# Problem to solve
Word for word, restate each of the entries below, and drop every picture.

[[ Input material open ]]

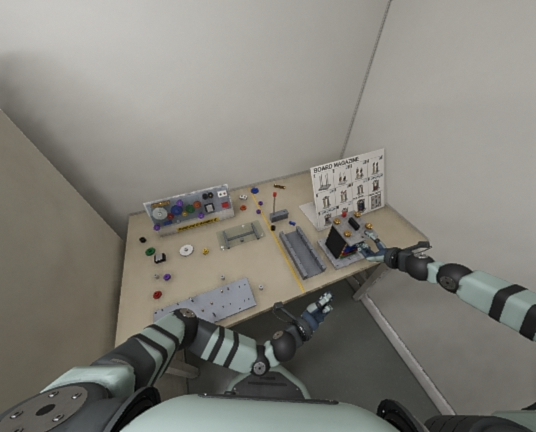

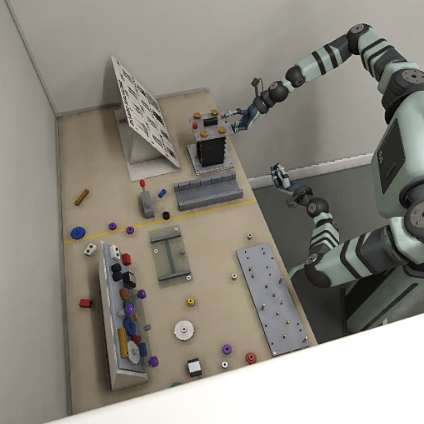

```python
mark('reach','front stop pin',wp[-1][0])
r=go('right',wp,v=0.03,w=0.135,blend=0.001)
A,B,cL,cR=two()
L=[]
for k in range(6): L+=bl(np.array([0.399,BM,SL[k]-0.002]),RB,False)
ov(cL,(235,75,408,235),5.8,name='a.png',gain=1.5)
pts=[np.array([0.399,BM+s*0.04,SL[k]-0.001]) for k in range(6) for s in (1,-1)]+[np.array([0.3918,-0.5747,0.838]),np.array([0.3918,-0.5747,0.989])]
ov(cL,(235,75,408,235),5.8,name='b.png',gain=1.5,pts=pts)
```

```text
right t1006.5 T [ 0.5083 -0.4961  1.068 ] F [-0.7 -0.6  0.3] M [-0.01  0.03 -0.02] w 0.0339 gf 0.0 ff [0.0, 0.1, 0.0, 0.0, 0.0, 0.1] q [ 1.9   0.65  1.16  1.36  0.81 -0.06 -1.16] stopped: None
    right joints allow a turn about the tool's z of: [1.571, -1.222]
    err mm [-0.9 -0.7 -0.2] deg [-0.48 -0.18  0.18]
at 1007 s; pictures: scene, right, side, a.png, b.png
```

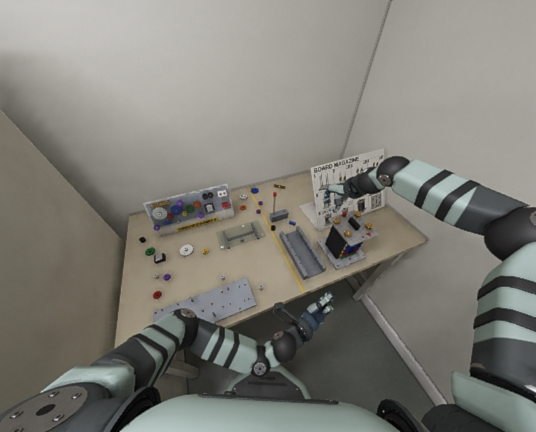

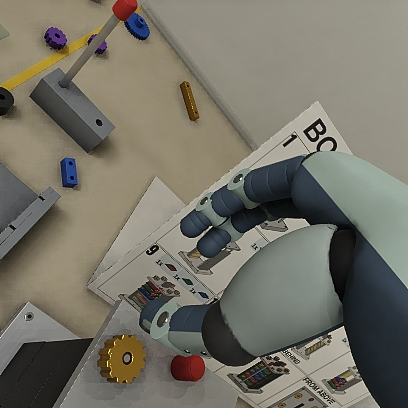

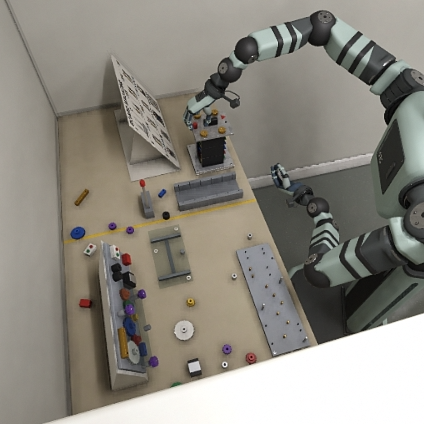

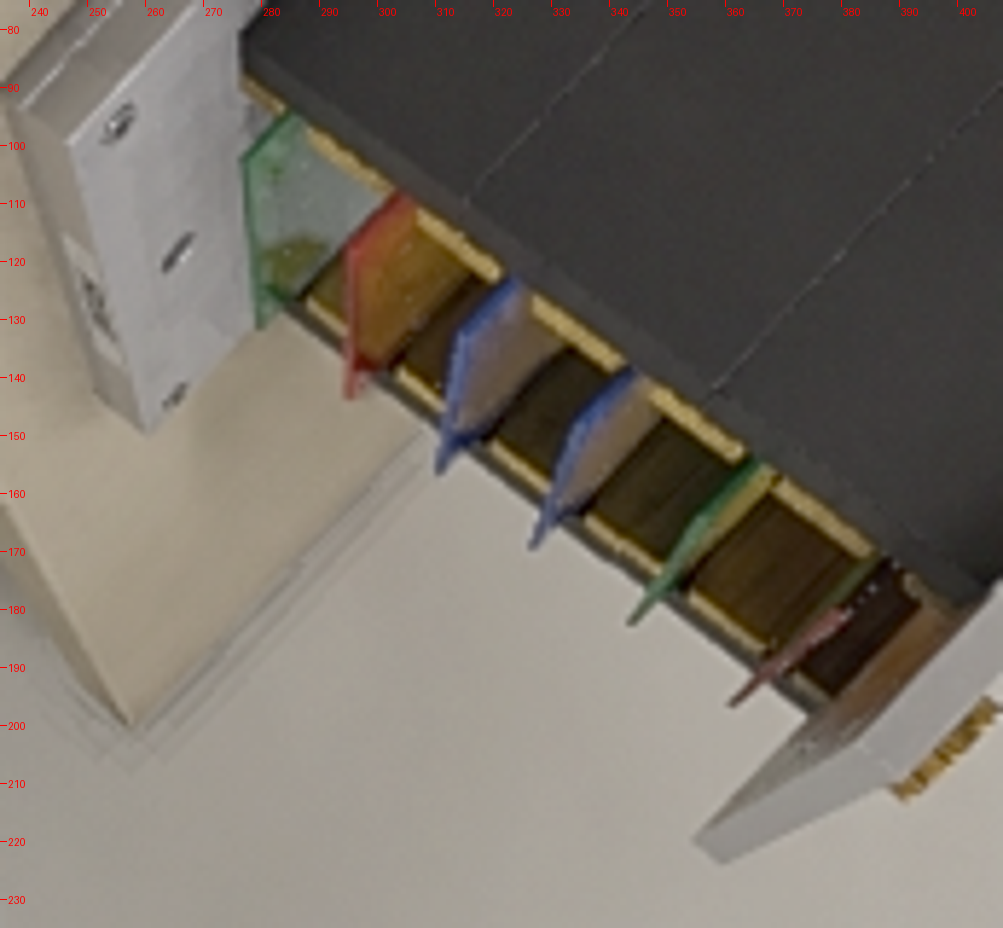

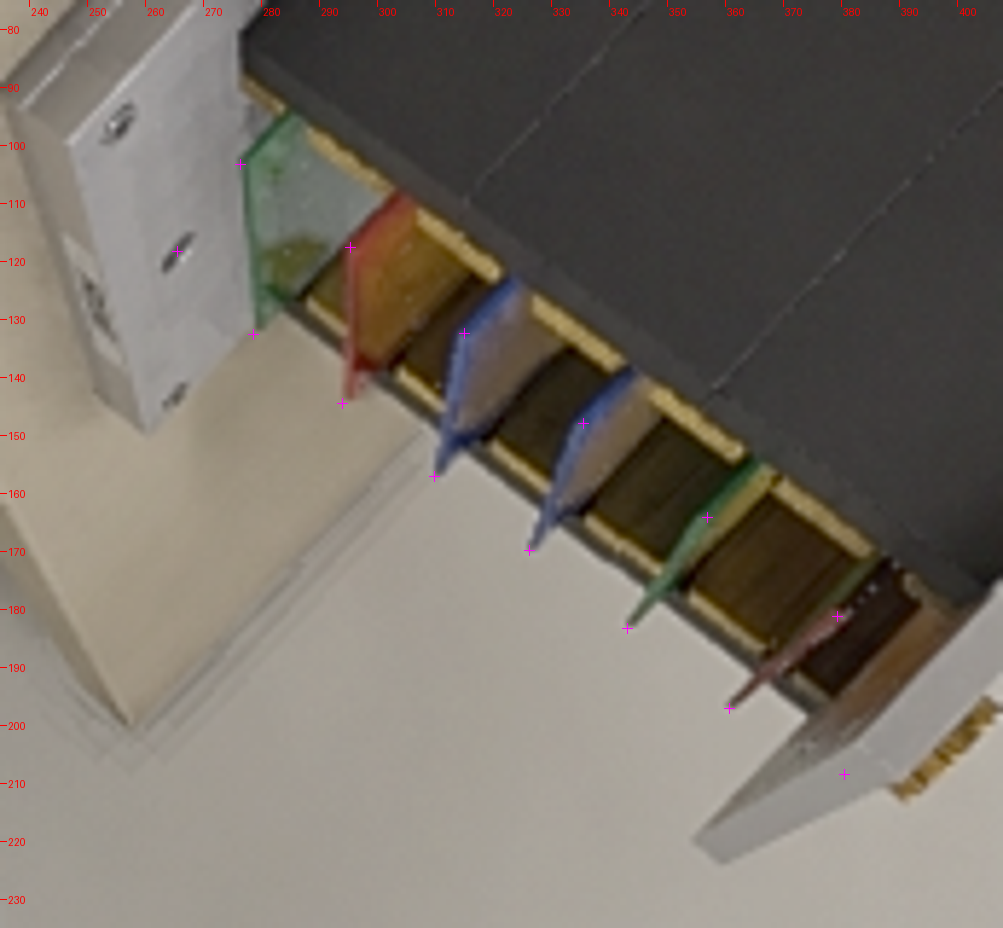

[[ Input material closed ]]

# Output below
```python
mark('reach','front stop pin',wp[-1][0])
r=go('right',wp,v=0.03,w=0.135,blend=0.001)
A,B,cL,cR=two()
L=[]
for k in range(6): L+=bl(np.array([0.399,BM,SL[k]-0.002]),RB,False)
ov(cL,(235,75,408,235),5.8,name='a.png',gain=1.5)
pts=[np.array([0.399,BM+s*0.04,SL[k]-0.001]) for k in range(6) for s in (1,-1)]+[np.array([0.3918,-0.5747,0.838]),np.array([0.3918,-0.5747,0.989])]
ov(cL,(235,75,408,235),5.8,name='b.png',gain=1.5,pts=pts)
```

```text
right t1006.5 T [ 0.5083 -0.4961  1.068 ] F [-0.7 -0.6  0.3] M [-0.01  0.03 -0.02] w 0.0339 gf 0.0 ff [0.0, 0.1, 0.0, 0.0, 0.0, 0.1] q [ 1.9   0.65  1.16  1.36  0.81 -0.06 -1.16] stopped: None
    right joints allow a turn about the tool's z of: [1.571, -1.222]
    err mm [-0.9 -0.7 -0.2] deg [-0.48 -0.18  0.18]
at 1007 s; pictures: scene, right, side, a.png, b.png
```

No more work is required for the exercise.